We propose to explore the role of the medial olivocochlear (MOC) efferent system in enhancing and
“sharpening” the encoding of complex sounds. We will use extracellular recordings in awake animals of inferior
colliculus (IC) and ventral nucleus of the trapezoid body, where MOC neurons are located. We also propose
psychophysical studies in humans, click-evoked otoacoustic-emission measurements, and a new
computational model that includes efferent pathways. In previous grant cycles, we discovered a novel neural-
coding strategy based on relatively slow fluctuations in the responses of auditory-nerve (AN) fibers, referred to
as neural fluctuations (NFs). For listeners with normal hearing, contrasts in NF profiles along the tonotopic axis
provide a robust code for spectral peaks and valleys across a wide range of sound levels and frequencies, as
well as in noise, but NF contrasts are adversely affected by sensorineural hearing loss.

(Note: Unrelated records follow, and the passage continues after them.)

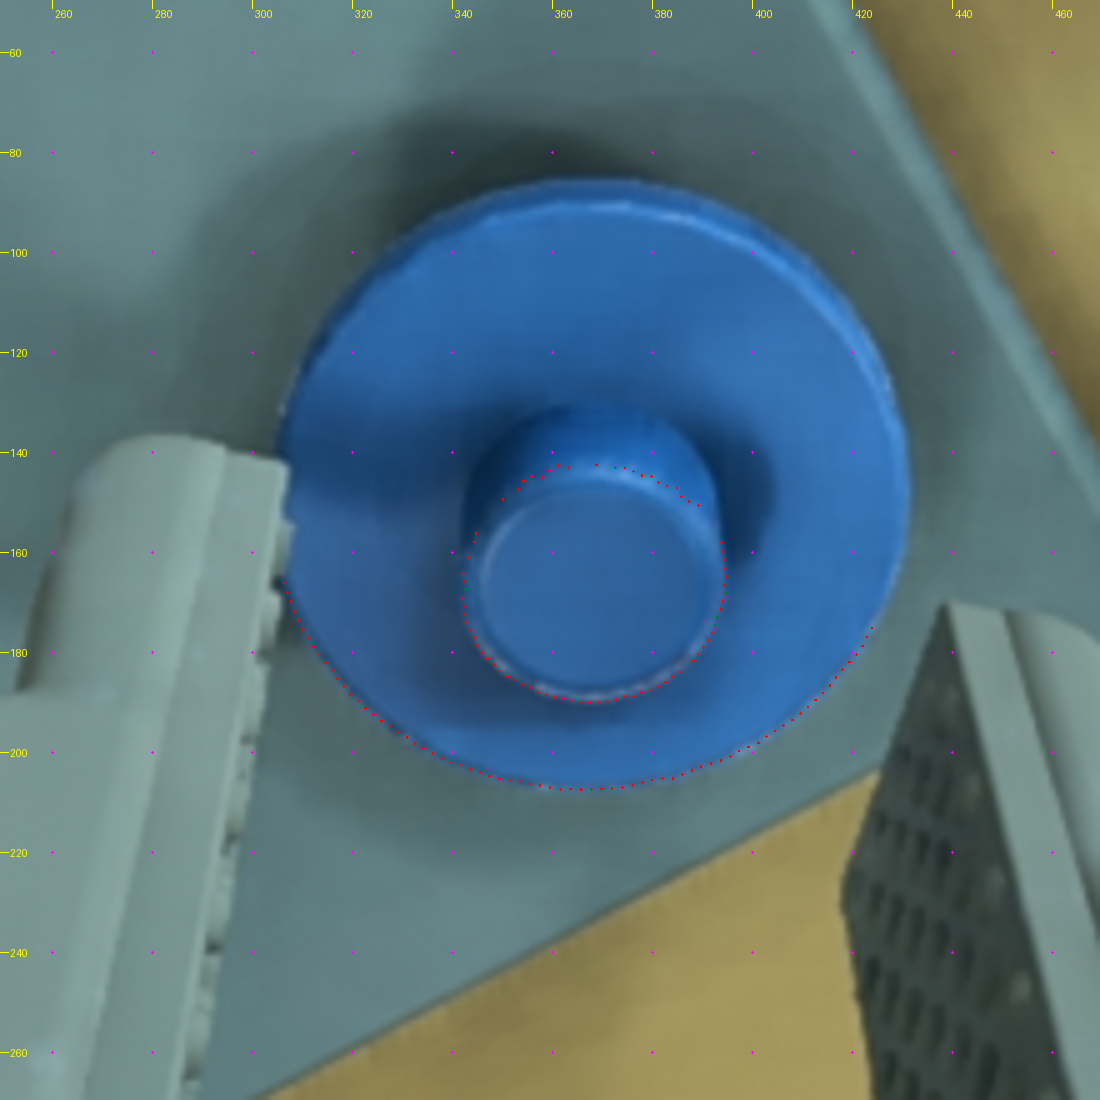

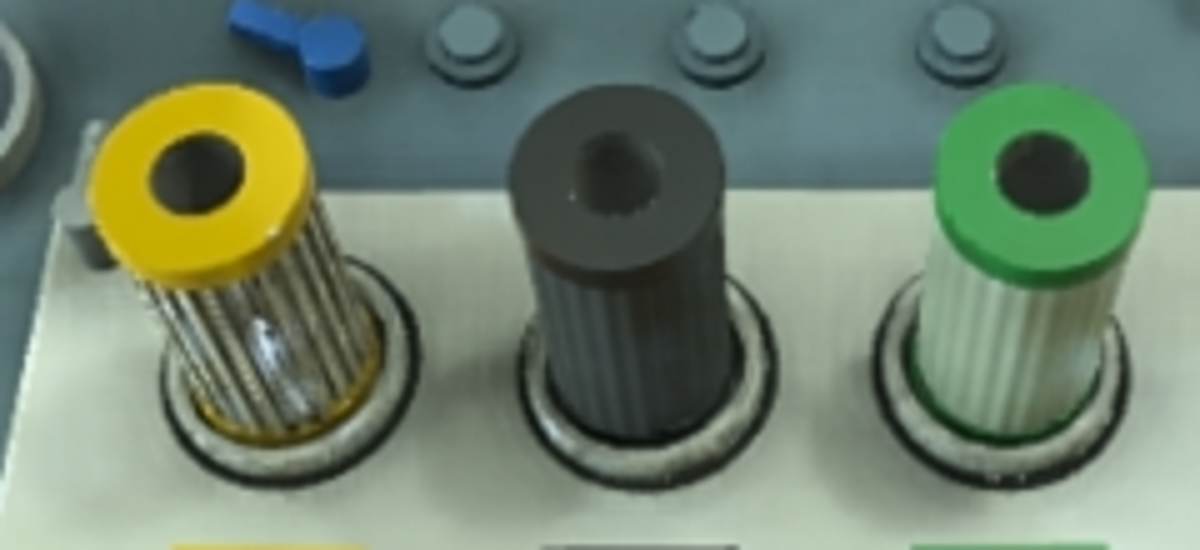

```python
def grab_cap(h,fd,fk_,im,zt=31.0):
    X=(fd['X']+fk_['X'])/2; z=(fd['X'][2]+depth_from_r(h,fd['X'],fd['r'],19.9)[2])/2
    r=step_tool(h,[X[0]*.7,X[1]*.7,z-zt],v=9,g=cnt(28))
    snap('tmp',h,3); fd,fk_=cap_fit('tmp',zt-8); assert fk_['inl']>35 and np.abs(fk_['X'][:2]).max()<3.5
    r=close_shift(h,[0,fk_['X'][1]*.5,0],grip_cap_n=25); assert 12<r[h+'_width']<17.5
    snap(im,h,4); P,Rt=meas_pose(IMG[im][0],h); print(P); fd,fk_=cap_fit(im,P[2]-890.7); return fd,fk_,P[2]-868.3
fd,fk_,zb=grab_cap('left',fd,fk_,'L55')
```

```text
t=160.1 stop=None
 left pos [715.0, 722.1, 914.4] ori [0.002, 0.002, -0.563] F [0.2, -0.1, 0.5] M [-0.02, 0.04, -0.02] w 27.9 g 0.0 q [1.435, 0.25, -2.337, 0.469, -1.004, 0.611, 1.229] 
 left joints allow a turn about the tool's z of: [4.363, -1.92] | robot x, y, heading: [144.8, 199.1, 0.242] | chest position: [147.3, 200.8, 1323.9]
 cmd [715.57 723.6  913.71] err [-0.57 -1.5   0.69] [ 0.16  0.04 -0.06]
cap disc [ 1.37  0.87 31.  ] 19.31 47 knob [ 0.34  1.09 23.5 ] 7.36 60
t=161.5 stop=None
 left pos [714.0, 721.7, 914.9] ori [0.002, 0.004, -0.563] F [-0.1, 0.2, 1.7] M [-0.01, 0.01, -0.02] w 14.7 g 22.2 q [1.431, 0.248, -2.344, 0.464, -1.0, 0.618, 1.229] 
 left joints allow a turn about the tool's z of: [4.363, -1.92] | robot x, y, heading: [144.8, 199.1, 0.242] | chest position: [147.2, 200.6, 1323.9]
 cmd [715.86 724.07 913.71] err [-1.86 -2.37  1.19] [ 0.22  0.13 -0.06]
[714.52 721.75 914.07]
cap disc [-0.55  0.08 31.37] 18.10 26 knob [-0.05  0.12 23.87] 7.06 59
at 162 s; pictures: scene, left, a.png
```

NF contrasts are
shaped by peripheral tuning and nonlinearities, which are in turn strongly affected by cochlear gain, motivating
our focus on the MOC system in this application. The MOC has traditionally been described as the hub of a
short reflex loop, with wide-dynamic-range inputs from the cochlear nucleus and an output that projects directly
to cochlear outer hair cells to modulate cochlear gain. An assumed role of the efferent system is to increase
the dynamic range of neurons, reducing rate saturation. It has not been possible to test this assumption using
AN recordings, but cochlear nucleus recordings in unanesthetized animals reveal that responses are saturated
at moderate levels and dynamic ranges are not increased, bringing into question this presumed function of the
efferent system. We propose a new concept: a purpose of the efferent system is to maintain and
enhance, or sharpen, NF contrasts. A less-studied but major input to the MOC descends from the IC.
Because nearly all IC neurons are sensitive to slow fluctuations on their inputs, NF contrasts are represented
by the profile of rates across the population of IC neurons. We hypothesize that IC input to the MOC
provides the NF-driven signal that is required by a control system that maintains and enhances NF
contrasts. The IC-rate profile, combined with the wide-dynamic-range input from the cochlear nucleus,
provides the efferent system with the information required to control NF contrasts across a wide range of
acoustic conditions. Exciting preliminary results support the hypothesis that this system actively sharpens the
representation of complex sounds. Our new computational model that includes efferent pathways provides
testable predictions for IC and MOC physiological responses and for psychophysical performance in human
listeners, with varying degrees of sensorineural hearing loss. Understanding nonintuitive effects of different
degrees of sensorineural hearing loss on NF profiles, in the context of dynamic MOC feedback, provides new
insight into the pe...

## Key facts

- **NIH application ID:** 10879659
- **Project number:** 2R01DC001641-33A1
- **Recipient organization:** UNIVERSITY OF ROCHESTER
- **Principal Investigator:** Laurel H. Carney
- **Activity code:** R01 (R01, R21, SBIR, etc.)
- **Funding institute:** NIH
- **Fiscal year:** 2024
- **Award amount:** $632,710
- **Award type:** 2
- **Project period:** 1992-07-01 → 2029-07-31

## Primary source

NIH RePORTER: https://reporter.nih.gov/project-details/10879659

## Citation

> US National Institutes of Health, RePORTER application 10879659, Auditory Processing of Complex Sounds (2R01DC001641-33A1). Retrieved via AI Analytics 2026-05-26 from https://api.ai-analytics.org/grant/nih/10879659. Licensed CC0.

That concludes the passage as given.